Not only was Chalabi's archrival-in-exile, Iyad Allawi, approved by the Iraqi Governing Council (IGC) as prime minister, but neither Chalabi nor any of his closest IGC associates, especially Finance Minister Kamel al-Gailani - who is accused of handing over much of Iraq's banking system to Chalabi during his tenure - made it into the final line-up.
"It looks like Chalabi is the big loser," said one congressional aide who follows Iraq closely. "And neocon has become a dirty word up here," he added, referring to the Congress, where Republicans have become increasingly restive as a result of recent debacles in Iraq, including the scandal over the abuse by U.S. soldiers of Iraqi detainees and leaks that Chalabi had been passing sensitive intelligence to Iran, and may have done so for years.
"We need to restrain what are growing U.S. messianic instincts - a sort of global social engineering where the United States feels it is both entitled and obligated to promote democracy - by force if necessary," said Senator Pat Roberts, a conservative Kansas member of Bush's Republican Party and chairman of the Senate Intelligence Committee, in a speech last week that was understood here as a direct shot at the neocons.
The neoconservatives, a key part of the coalition of hawks that dominated Bush's post-9/11 foreign policy, were the first to publicly call for Saddam Hussein's ouster, which they saw as a way to transform the Arab world to make it more hospitable to western values, U.S. interests and Israel's territorial ambitions.
Since the latter part of the 1990s, when they led the charge in Congress for the 1998 Iraq Liberation Act (ILA), Chalabi and his Iraqi National Congress (INC) was their chosen instrument to achieve that transformation.
While no neocons were appointed to cabinet-level positions under Bush, they obtained top posts in the offices of Defense Secretary Donald Rumsfeld - where Paul Wolfowitz was named deputy defense secretary and Douglas Feith undersecretary for policy - and Vice President Dick Cheney, whose chief of staff and national security adviser was I. Lewis "Scooter" Libby.
On the White House National Security Council staff, they were able to place former Iran-contra figure Elliott Abrams and Robert Joseph in key positions dealing with the Middle East and arms proliferation, respectively.
Rumsfeld's Defense Policy Board (DPB) was dominated by neocons, notably its former chairman, Richard Perle, former CIA chief James Woolsey, former arms-control negotiator Kenneth Adelman and military historian Eliot Cohen.
Neocons, more than any other group, pushed hardest for war in Iraq after 9/11 and predicted, backed up by Chalabi's assurances, that the conflict would be, among other things, a "cakewalk" and that U.S. troops would be greeted with "flowers and sweets."
Within the administration, the neocons, again relying heavily on Chalabi's INC, developed their own intelligence analyses to bolster the notion of a link between former Iraqi President Saddam Hussein and the al-Qaeda terrorist group, and exaggerated Hussein's alleged weapons of mass destruction (WMD) to provide a more credible pretext for war.

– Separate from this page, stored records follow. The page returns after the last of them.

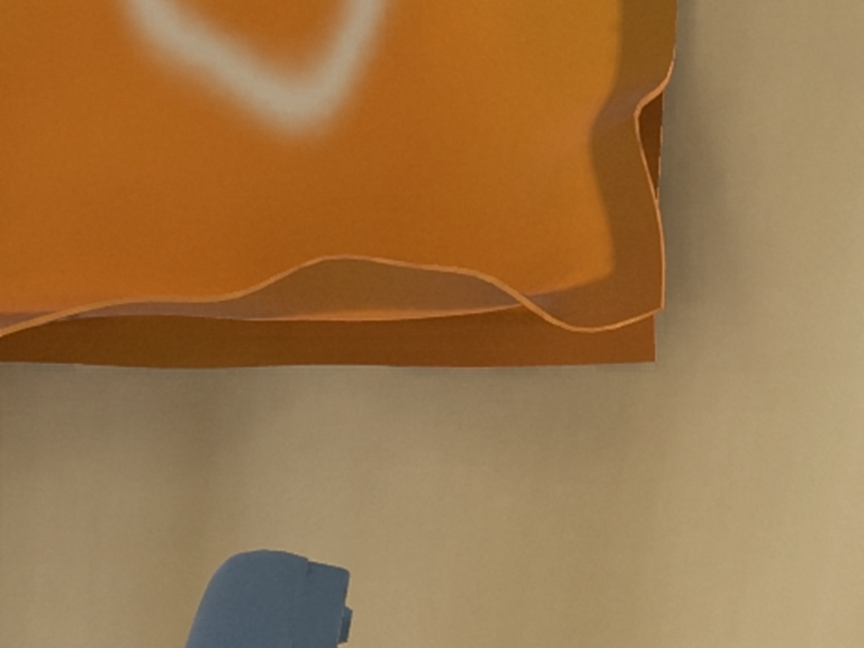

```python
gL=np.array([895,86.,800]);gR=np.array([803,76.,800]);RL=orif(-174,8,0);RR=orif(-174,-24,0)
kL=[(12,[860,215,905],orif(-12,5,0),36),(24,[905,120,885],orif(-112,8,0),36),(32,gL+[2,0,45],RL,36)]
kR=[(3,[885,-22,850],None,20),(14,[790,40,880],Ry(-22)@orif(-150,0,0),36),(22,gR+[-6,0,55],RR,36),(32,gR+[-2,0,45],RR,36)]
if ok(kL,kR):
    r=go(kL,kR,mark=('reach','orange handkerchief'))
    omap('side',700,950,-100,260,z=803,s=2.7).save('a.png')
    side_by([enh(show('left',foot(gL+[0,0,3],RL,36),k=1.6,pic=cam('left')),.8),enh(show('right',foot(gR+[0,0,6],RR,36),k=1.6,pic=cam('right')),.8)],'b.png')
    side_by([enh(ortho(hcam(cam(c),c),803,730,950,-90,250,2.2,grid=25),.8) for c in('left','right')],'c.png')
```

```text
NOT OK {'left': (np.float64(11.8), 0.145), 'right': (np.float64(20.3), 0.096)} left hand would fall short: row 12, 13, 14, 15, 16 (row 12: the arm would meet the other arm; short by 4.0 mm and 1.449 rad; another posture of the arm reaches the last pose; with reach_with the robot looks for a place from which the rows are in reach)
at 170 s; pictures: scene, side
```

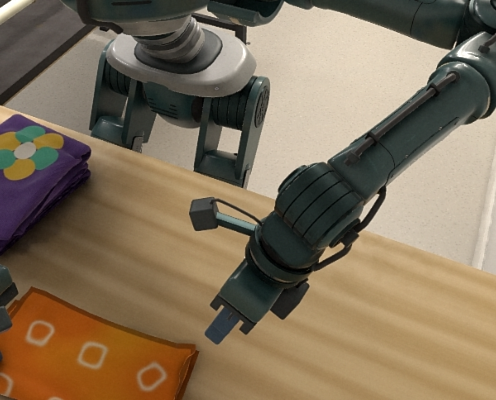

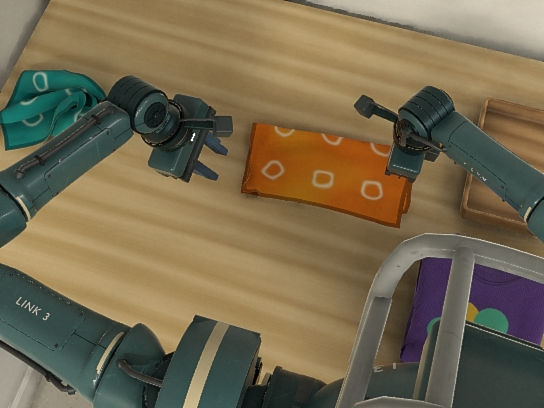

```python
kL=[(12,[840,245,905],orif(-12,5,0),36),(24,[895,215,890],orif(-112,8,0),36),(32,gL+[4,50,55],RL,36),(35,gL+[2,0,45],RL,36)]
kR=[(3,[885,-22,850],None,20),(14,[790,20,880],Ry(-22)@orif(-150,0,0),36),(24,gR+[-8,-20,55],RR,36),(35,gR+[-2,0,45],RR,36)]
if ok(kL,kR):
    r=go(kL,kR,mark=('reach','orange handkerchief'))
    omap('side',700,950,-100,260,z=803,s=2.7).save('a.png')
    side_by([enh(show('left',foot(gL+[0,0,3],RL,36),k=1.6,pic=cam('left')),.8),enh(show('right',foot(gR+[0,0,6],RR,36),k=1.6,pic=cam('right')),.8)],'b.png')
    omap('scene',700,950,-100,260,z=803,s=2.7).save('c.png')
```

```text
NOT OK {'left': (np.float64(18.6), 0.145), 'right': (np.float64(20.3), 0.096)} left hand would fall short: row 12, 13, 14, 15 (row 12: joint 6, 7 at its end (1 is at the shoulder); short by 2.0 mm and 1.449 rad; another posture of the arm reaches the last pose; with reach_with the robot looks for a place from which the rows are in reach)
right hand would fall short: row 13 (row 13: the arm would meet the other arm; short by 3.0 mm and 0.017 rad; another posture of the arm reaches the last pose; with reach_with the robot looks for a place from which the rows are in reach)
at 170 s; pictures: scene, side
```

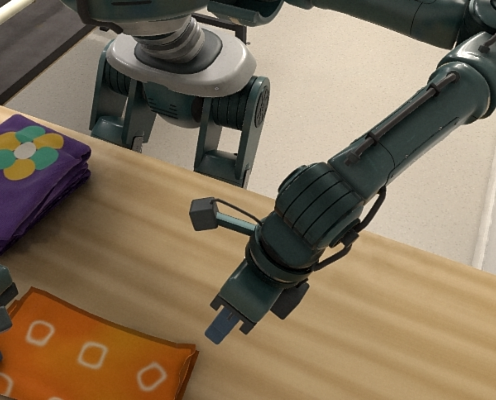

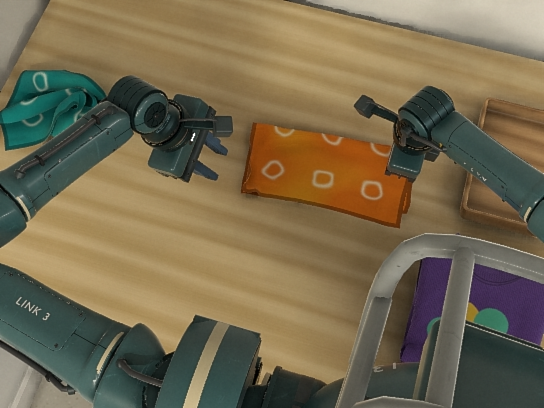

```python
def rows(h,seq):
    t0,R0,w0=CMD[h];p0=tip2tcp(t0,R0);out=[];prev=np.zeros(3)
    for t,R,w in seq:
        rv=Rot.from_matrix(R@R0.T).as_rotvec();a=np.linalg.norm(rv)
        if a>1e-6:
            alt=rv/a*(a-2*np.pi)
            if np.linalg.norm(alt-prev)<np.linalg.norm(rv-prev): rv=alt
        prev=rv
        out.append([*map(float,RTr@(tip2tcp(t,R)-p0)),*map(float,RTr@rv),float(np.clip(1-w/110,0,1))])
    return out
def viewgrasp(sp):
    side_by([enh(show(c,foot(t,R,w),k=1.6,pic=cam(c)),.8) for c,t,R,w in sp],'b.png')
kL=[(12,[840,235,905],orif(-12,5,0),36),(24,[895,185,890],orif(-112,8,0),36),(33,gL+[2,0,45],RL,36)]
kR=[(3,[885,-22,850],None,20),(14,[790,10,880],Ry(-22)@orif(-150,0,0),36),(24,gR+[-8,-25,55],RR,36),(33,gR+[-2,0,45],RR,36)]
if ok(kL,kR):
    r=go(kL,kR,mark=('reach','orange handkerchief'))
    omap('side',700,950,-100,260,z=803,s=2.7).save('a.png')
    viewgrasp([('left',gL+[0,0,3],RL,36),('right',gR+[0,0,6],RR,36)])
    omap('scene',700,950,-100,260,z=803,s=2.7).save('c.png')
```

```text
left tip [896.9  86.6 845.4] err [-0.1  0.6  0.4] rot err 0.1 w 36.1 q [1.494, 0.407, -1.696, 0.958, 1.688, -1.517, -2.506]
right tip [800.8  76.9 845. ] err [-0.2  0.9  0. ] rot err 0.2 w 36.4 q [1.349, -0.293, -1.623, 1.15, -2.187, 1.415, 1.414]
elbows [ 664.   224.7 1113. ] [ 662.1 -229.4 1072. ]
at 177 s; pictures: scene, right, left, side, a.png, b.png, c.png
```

Their friends on the DPB and in the media then stoked the public's fears about these threats through frequent appearances on television and a barrage of newspaper columns and magazine articles.
While analysts and regional experts at the Central Intelligence Agency (CIA) and the State Department, which had dropped Chalabi as a fraud and a con-man in the mid-1990s, tried to resist the juggernaut, they were consistently outflanked by the neocons, whose influence and ability to circumvent the professionals was greatly enhanced by their access to Rumsfeld and Cheney, who served as their champions in the White House and with Bush personally.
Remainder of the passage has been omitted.